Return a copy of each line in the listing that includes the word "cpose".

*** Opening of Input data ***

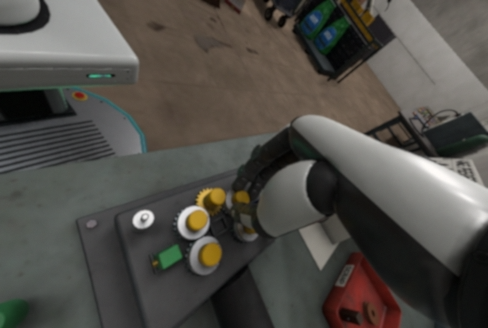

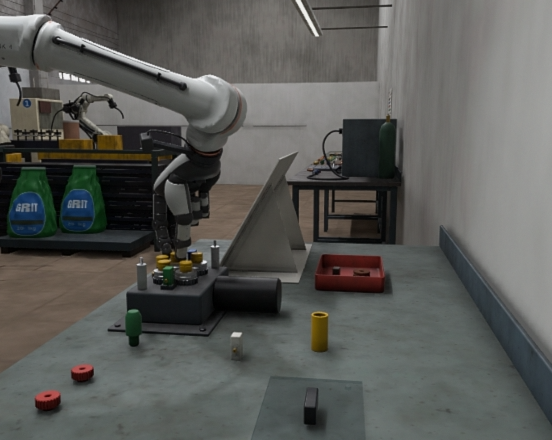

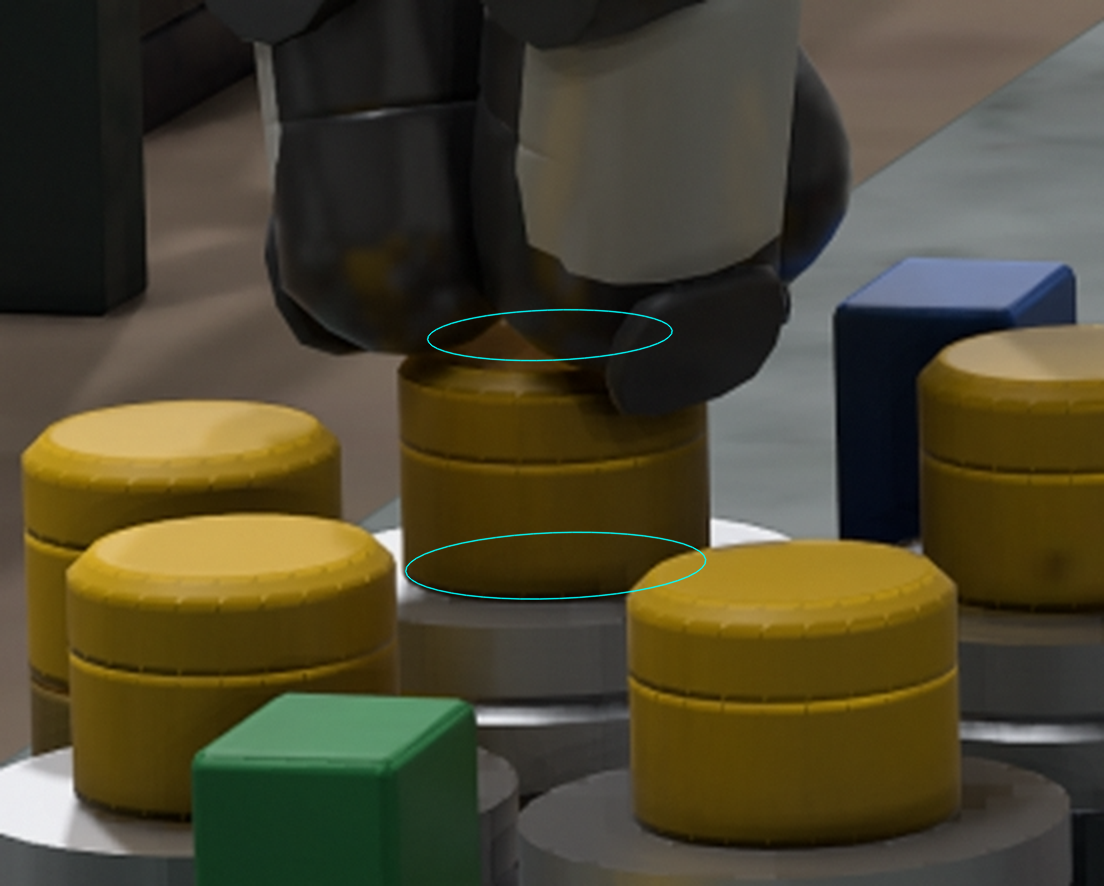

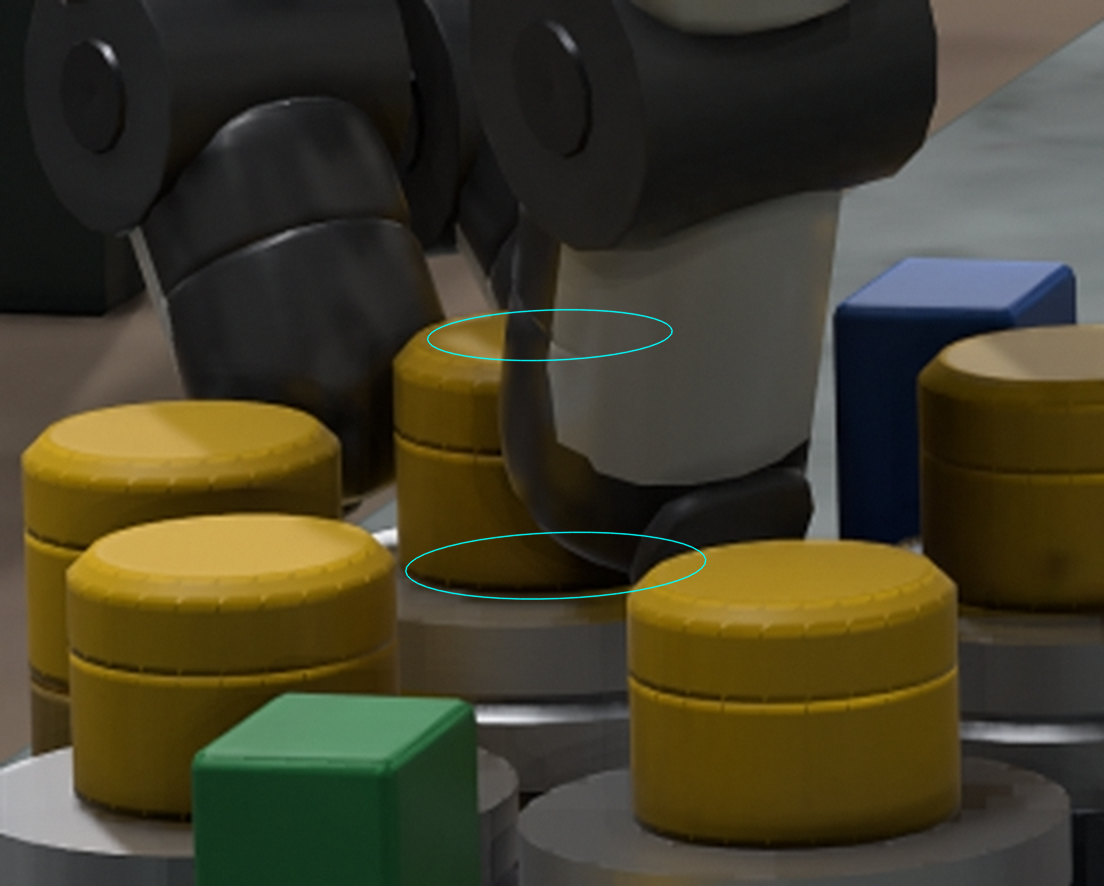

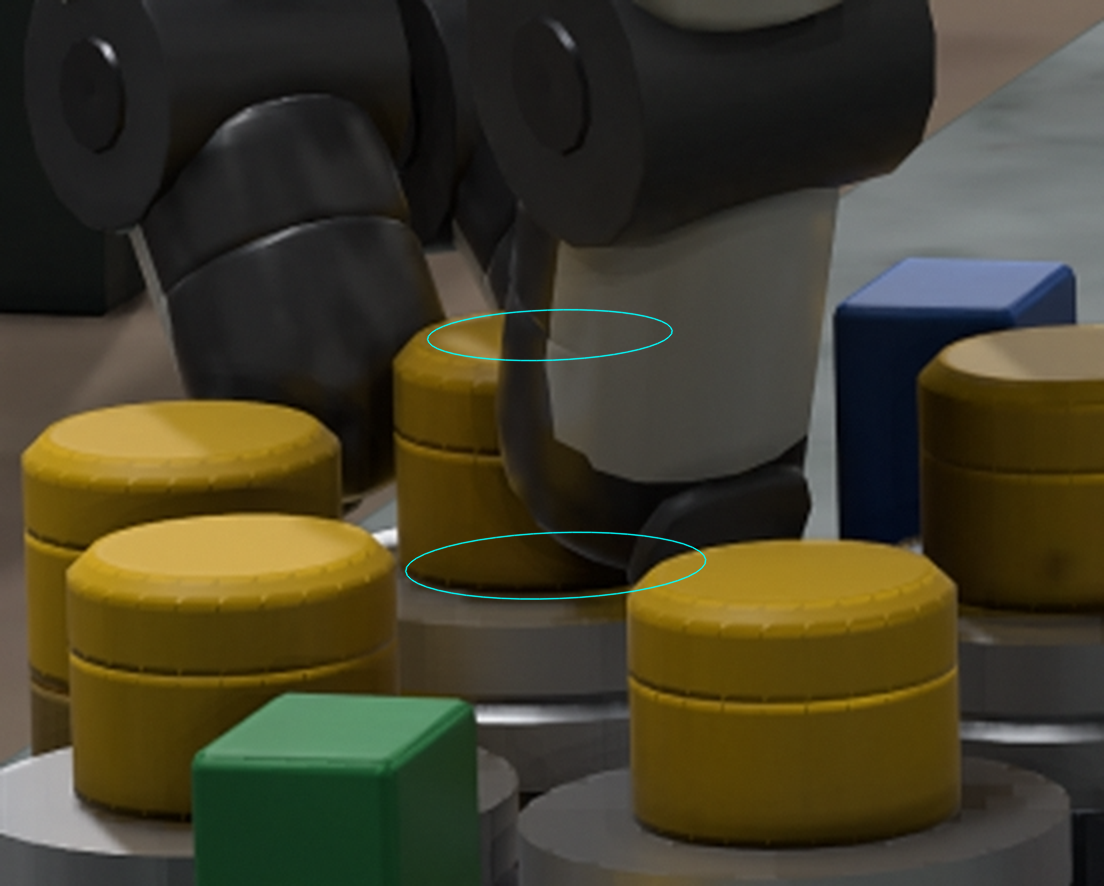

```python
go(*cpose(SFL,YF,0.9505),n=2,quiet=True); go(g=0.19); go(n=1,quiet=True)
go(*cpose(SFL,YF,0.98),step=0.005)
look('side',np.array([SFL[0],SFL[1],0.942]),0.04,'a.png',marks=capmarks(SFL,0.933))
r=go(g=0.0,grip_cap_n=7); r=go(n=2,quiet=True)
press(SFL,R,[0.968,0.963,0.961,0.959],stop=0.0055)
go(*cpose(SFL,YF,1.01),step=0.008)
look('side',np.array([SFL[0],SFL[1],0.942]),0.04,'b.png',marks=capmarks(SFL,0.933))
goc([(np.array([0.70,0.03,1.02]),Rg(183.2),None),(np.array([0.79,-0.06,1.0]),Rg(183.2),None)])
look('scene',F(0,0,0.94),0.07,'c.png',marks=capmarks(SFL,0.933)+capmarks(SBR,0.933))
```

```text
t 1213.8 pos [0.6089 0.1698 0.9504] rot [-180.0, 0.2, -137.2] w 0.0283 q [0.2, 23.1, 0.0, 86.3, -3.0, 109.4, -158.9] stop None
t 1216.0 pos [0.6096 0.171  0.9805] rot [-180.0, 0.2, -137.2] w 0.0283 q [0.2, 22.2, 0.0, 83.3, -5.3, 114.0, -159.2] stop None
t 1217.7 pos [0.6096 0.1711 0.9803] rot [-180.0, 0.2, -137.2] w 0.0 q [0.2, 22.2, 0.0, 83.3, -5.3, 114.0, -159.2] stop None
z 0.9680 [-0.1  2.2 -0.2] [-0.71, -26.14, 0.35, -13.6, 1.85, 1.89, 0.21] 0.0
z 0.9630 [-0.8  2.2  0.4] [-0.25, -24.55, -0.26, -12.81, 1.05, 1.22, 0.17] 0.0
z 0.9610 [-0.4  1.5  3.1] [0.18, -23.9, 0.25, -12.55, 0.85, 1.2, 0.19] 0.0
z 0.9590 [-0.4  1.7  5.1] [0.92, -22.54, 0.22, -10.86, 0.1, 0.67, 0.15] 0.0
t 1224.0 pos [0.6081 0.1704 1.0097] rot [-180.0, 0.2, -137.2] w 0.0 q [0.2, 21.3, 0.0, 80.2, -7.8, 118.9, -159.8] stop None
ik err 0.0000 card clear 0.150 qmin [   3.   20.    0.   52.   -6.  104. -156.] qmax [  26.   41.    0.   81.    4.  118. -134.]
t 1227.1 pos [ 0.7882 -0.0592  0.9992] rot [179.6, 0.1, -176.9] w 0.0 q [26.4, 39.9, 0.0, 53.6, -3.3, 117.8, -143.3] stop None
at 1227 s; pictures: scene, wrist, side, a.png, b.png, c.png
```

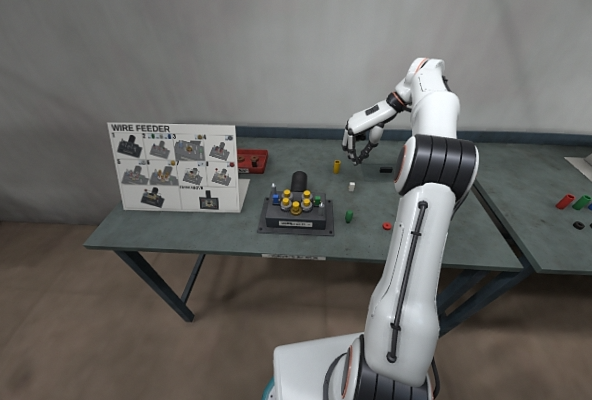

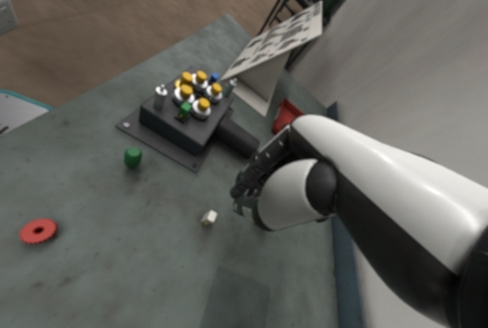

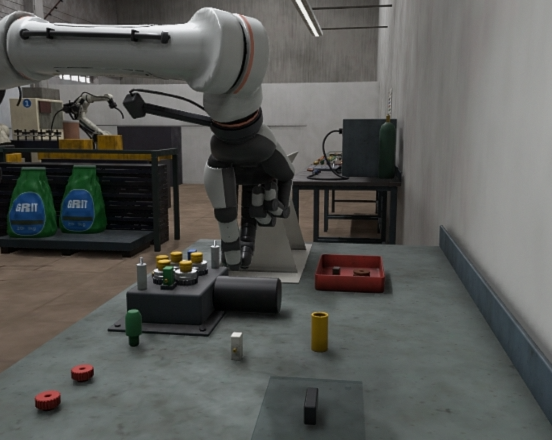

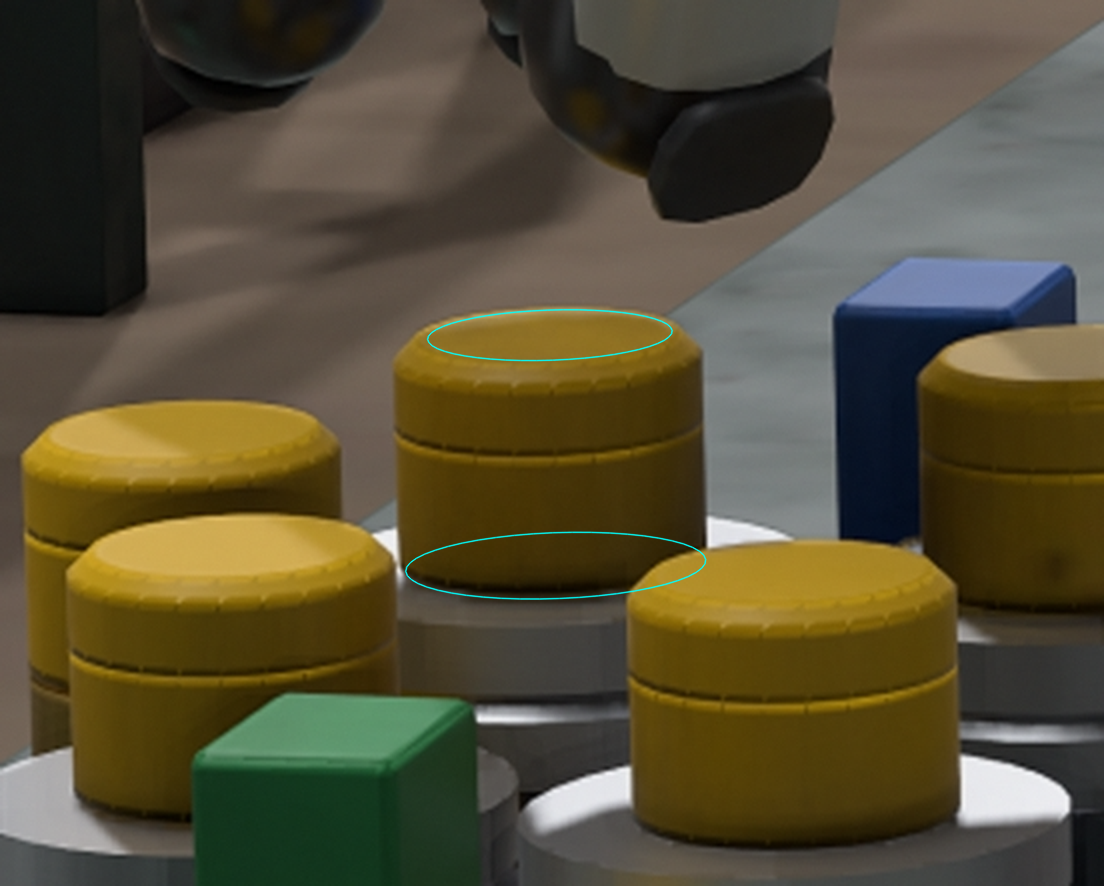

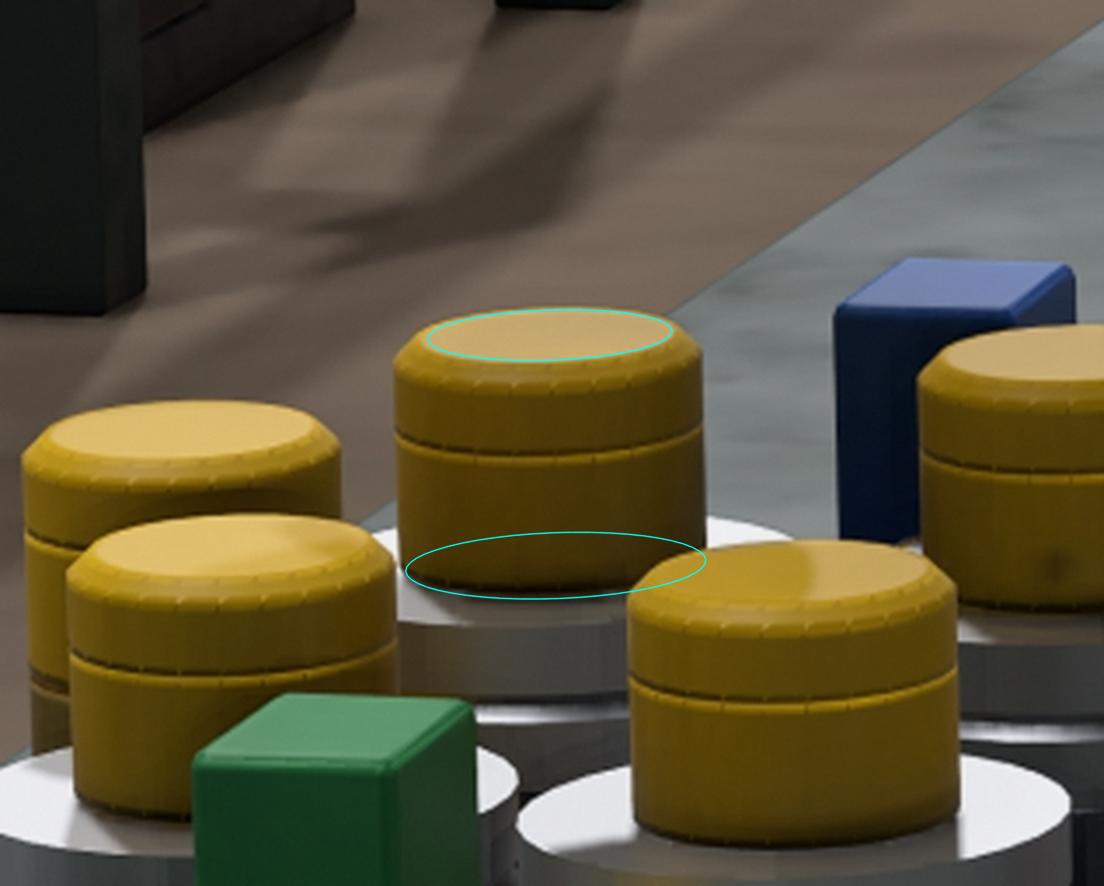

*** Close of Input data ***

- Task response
go(*cpose(SFL,YF,0.9505),n=2,quiet=True); go(g=0.19); go(n=1,quiet=True)
go(*cpose(SFL,YF,0.98),step=0.005)
go(*cpose(SFL,YF,1.01),step=0.008)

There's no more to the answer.